For more than 40 years, Takuya Yokota has longed for news of his sister Megumi, who disappeared from a seaside town in northern Japan in 1977, one of at least a dozen Japanese citizens snatched by North Korean agents.
The need for answers is a message Japanese Prime Minister Shinzo Abe will be taking to Donald Trump on Thursday when the two meet in Washington, days before the US President’s talks with North Korean leader Kim Jong Un in Singapore.
Pyongyang has admitted to kidnapping Megumi Yokota, but said she died decades ago. Her family disputes this account and believes she is still alive in North Korea.

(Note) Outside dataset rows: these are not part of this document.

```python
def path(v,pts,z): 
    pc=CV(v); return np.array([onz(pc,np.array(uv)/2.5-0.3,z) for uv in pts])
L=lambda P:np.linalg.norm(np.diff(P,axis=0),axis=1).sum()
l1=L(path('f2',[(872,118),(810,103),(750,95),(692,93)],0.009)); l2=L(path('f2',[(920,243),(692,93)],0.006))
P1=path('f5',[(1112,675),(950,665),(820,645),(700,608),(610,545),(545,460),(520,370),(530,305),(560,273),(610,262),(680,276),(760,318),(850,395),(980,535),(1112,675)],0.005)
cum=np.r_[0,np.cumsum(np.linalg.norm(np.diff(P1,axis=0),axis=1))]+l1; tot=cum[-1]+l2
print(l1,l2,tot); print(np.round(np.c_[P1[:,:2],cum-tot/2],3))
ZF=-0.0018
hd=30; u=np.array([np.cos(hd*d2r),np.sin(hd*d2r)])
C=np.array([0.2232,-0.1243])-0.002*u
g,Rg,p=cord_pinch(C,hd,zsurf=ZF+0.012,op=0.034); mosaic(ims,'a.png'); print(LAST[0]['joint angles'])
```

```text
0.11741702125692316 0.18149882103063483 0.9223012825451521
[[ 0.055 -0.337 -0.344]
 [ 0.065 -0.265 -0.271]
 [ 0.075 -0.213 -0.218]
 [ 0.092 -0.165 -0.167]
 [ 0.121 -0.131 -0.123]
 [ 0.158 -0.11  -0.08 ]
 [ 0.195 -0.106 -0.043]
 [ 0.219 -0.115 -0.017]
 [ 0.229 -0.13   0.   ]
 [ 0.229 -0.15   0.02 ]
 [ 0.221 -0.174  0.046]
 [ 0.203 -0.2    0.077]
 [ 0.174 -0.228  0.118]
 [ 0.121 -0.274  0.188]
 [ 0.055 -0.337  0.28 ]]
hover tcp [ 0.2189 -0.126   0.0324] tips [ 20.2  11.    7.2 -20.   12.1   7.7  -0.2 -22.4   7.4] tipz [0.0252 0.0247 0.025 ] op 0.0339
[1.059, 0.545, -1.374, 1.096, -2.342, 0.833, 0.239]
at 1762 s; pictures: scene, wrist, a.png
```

Abe has pushed the topic of Japanese abductions with the US President before, both Trump and his Secretary of State Mike Pompeo have previously promised to address the issue.
“Ahead of this historic US-North Korea summit, I will meet President Trump to coordinate in order to advance progress on the nuclear issue, missiles and – most importantly – the abductees issue, I want to ensure the US-North Korea summit will be a success,” Abe said Wednesday.
For Yokota, who was nine when Megumi disappeared, Trump’s summit with Kim is a chance that can’t be missed: “The United States is driving a hard diplomatic negotiation with overwhelming military power,” he told CNN. “I believe this is one step forward to the solution.”
Yokota, who is the secretary general of Japan’s Association of Families of Victims Abducted by North Korea, said he’s hopeful the talks will lead to progress.
“North Korea itself is keenly feeling that it cannot have a bright future if it misses this chance,” he said.
Tokyo’s Foreign Ministry regards the abductions as “a critical issue concerning the sovereignty of Japan and the lives and safety of Japanese citizens,” one that precludes any normalization of relations with Pyongyang until it is resolved.
Spate of abductions
According to a 2014 report by the United Nations Human Rights Council, hundreds of South Koreans, Japanese, and other foreign nationals were kidnapped by North Korea following the end of the Korean War in 1953.
In the decade after the war, South Korean fishing vessels were regularly waylaid and their crews seized.
“According to a former official, the youngest and most physically fit among the captured crews were not returned to the (South),” the report said. “They were sent to spy training facilities run by the Workers’ Party of Korea.”
In one of the most dramatic incidents, two of South Korea’s most famous filmmakers, actress Choi Un-hee and director Shin Sang-ok, were abducted in Hong Kong and held in North Korea for years, forced to make movies for then leader Kim Jong Il. The two escaped while visiting a film festival in Vienna in 1986.
While the majority of victims of this state kidnapping program were South Koreans, Japanese citizens were also targeted. Tokyo currently recognizes 17 people as having being abducted by North Korea. In 2002, Kim Jong Il admitted during a visit by then Japanese Prime Minister Junichiro Koizumi that North Korean agents had abducted 13 Japanese nationals, seven women and six men.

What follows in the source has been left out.